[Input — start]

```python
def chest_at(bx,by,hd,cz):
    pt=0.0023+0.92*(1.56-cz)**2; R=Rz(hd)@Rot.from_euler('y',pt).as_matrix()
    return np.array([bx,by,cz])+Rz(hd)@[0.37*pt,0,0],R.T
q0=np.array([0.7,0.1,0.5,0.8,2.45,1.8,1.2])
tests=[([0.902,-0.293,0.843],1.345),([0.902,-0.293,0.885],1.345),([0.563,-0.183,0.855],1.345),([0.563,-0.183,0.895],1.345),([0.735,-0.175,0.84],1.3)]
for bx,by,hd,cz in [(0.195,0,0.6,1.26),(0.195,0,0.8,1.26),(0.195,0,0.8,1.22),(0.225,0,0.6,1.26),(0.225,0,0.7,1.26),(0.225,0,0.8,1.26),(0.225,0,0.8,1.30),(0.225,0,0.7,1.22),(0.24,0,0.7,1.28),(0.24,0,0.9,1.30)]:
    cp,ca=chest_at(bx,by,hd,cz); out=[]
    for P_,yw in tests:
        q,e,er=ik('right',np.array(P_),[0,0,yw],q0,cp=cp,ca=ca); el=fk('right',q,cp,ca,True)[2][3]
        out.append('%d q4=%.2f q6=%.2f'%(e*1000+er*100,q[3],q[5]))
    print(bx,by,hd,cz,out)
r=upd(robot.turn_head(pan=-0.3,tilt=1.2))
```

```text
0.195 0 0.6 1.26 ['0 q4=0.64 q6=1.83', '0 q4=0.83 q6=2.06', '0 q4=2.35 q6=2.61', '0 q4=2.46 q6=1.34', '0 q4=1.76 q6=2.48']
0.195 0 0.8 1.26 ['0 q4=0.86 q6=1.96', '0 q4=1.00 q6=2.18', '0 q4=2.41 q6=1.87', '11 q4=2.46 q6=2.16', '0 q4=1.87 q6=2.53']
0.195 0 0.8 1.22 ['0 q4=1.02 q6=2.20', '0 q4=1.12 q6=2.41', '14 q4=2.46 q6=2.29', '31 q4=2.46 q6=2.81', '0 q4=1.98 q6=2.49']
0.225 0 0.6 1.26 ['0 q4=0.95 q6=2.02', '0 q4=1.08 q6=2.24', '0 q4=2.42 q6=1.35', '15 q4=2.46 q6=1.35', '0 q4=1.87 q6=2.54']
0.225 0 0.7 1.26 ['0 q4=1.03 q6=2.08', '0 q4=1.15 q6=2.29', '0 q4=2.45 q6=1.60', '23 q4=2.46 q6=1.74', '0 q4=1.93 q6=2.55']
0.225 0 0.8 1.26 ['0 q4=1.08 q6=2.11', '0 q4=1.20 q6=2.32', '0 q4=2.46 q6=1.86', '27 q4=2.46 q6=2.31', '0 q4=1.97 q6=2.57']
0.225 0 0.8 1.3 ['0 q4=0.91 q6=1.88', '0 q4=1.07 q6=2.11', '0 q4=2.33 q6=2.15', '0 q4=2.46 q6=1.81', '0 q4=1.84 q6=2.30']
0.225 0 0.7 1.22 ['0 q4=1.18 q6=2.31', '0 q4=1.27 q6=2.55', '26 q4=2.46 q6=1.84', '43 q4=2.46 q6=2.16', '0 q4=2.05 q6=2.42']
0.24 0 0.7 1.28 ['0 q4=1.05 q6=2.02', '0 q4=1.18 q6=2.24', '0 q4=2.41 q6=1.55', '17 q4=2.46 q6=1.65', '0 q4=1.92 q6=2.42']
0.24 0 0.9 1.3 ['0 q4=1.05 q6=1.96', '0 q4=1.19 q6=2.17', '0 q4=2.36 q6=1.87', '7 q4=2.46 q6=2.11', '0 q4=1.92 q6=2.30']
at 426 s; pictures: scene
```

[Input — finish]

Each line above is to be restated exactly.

```python
def chest_at(bx,by,hd,cz):
    pt=0.0023+0.92*(1.56-cz)**2; R=Rz(hd)@Rot.from_euler('y',pt).as_matrix()
    return np.array([bx,by,cz])+Rz(hd)@[0.37*pt,0,0],R.T
q0=np.array([0.7,0.1,0.5,0.8,2.45,1.8,1.2])
tests=[([0.902,-0.293,0.843],1.345),([0.902,-0.293,0.885],1.345),([0.563,-0.183,0.855],1.345),([0.563,-0.183,0.895],1.345),([0.735,-0.175,0.84],1.3)]
for bx,by,hd,cz in [(0.195,0,0.6,1.26),(0.195,0,0.8,1.26),(0.195,0,0.8,1.22),(0.225,0,0.6,1.26),(0.225,0,0.7,1.26),(0.225,0,0.8,1.26),(0.225,0,0.8,1.30),(0.225,0,0.7,1.22),(0.24,0,0.7,1.28),(0.24,0,0.9,1.30)]:
    cp,ca=chest_at(bx,by,hd,cz); out=[]
    for P_,yw in tests:
        q,e,er=ik('right',np.array(P_),[0,0,yw],q0,cp=cp,ca=ca); el=fk('right',q,cp,ca,True)[2][3]
        out.append('%d q4=%.2f q6=%.2f'%(e*1000+er*100,q[3],q[5]))
    print(bx,by,hd,cz,out)
r=upd(robot.turn_head(pan=-0.3,tilt=1.2))
```

```text
0.195 0 0.6 1.26 ['0 q4=0.64 q6=1.83', '0 q4=0.83 q6=2.06', '0 q4=2.35 q6=2.61', '0 q4=2.46 q6=1.34', '0 q4=1.76 q6=2.48']
0.195 0 0.8 1.26 ['0 q4=0.86 q6=1.96', '0 q4=1.00 q6=2.18', '0 q4=2.41 q6=1.87', '11 q4=2.46 q6=2.16', '0 q4=1.87 q6=2.53']
0.195 0 0.8 1.22 ['0 q4=1.02 q6=2.20', '0 q4=1.12 q6=2.41', '14 q4=2.46 q6=2.29', '31 q4=2.46 q6=2.81', '0 q4=1.98 q6=2.49']
0.225 0 0.6 1.26 ['0 q4=0.95 q6=2.02', '0 q4=1.08 q6=2.24', '0 q4=2.42 q6=1.35', '15 q4=2.46 q6=1.35', '0 q4=1.87 q6=2.54']
0.225 0 0.7 1.26 ['0 q4=1.03 q6=2.08', '0 q4=1.15 q6=2.29', '0 q4=2.45 q6=1.60', '23 q4=2.46 q6=1.74', '0 q4=1.93 q6=2.55']
0.225 0 0.8 1.26 ['0 q4=1.08 q6=2.11', '0 q4=1.20 q6=2.32', '0 q4=2.46 q6=1.86', '27 q4=2.46 q6=2.31', '0 q4=1.97 q6=2.57']
0.225 0 0.8 1.3 ['0 q4=0.91 q6=1.88', '0 q4=1.07 q6=2.11', '0 q4=2.33 q6=2.15', '0 q4=2.46 q6=1.81', '0 q4=1.84 q6=2.30']
0.225 0 0.7 1.22 ['0 q4=1.18 q6=2.31', '0 q4=1.27 q6=2.55', '26 q4=2.46 q6=1.84', '43 q4=2.46 q6=2.16', '0 q4=2.05 q6=2.42']
0.24 0 0.7 1.28 ['0 q4=1.05 q6=2.02', '0 q4=1.18 q6=2.24', '0 q4=2.41 q6=1.55', '17 q4=2.46 q6=1.65', '0 q4=1.92 q6=2.42']
0.24 0 0.9 1.3 ['0 q4=1.05 q6=1.96', '0 q4=1.19 q6=2.17', '0 q4=2.36 q6=1.87', '7 q4=2.46 q6=2.11', '0 q4=1.92 q6=2.30']
at 426 s; pictures: scene
```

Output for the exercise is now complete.